Première chose qui frappe, d'entrée de jeu ? Le passage d'Arthur Rizk (qu'on ne présente plus) et Dan Lowndes (du Resonance Sound) derrière les consoles, musclant d'avantage le jeu de Haunter : un son imposant, toujours très juste, jamais artificiel, occupant l'espace sans qu'aucun instrument ne piétine les plates-bandes d'un autre. Encore heureux, d'ailleurs, car des cordes jusqu'aux fûts, chacun tient la baraque et son rôle à merveille tout au long de ces trois nouveaux titres. On retrouve, sur
"Discarnate Ails", tout ce qui avait pu nous charmer sur
"Sacramental Death Qualia", mais en mieux. Les arpèges et guitares claires sont encore plus poignants, les
soli épars concourent à cette ambiance de fin du monde, figurés par chacun des riffs d'Enrique Bonilla et Bradley Tiffin. Les deux larrons tricotent comme jaja, entre tarabiscotage invitant au lever de poing (l'ouverture de "Chained at the Helm of the Eschaton") et duos distorsion / notes claires ("Spiritual Illness") qui faisaient déjà les plus belles heures de l'album précédent. Parce qu'elle est là, la véritable force de Haunter. Dans sa capacité à faire cohabiter deux univers diamétralement opposés : à ma droite, le chaos de guitares ardentes, de percussions rondes, de cymbales qui douchent, maculant littéralement le spectre sonore; Et à ma gauche, la superbe de mélodies fugaces, le panache de ces notes cristallines, dosées avec justesse et
timing.
Au final, je n'aurai qu'un seul grief à l'encontre de
"Discarnate Ails", et de taille. Enfin, si l'on peut dire... Que c'est court ! D'ordinaire peu client de ce genre de découpage en peu de titres qui prennent leur temps, me voilà servi. Trois titres, donc, pour à peine plus de 30 minutes : il me manque au moins un quart-d'heure pour être rassasié, les gars ! Ce n'est pas véritablement de la déception, tant ce qui est condensé dans ces trois compositions m'accroche l'oreille - Il serait plus juste de parler de frustration, tant le palier franchi par Haunter est impressionnant, que ce soit en terme de qualité d'écriture, de composition, ou tout simplement de technique. J'aurais bien repris du rab' !
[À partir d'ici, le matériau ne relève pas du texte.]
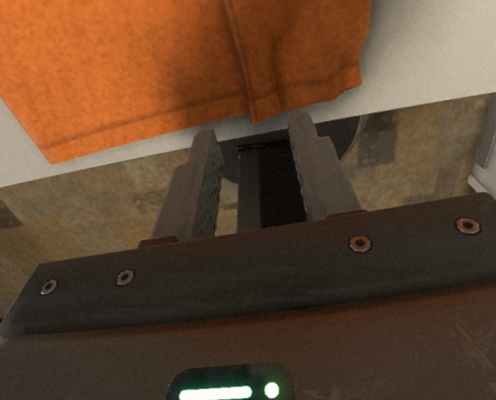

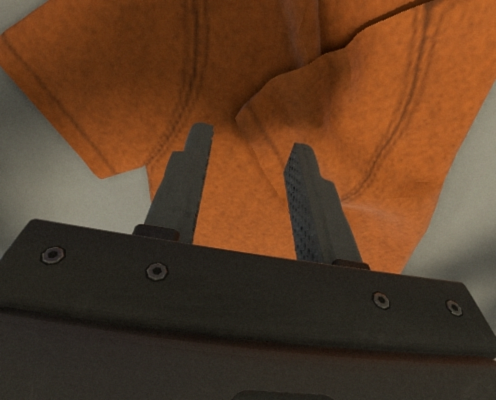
Reste qu'il faudra très certainement composer avec
"Discarnate Ails" lorsque viendra la fin de l'année, et qu'il faudra se retourner sur les temps forts qui l'auront rythmé. Haunter signe un nouveau sommet dans sa discographie, merveille de Black/Death Metal intelligent, qui aurait bel et bien pu tutoyer les cieux s'il ne lui avait pas manqué quelques centimètres pour atteindre les nuages.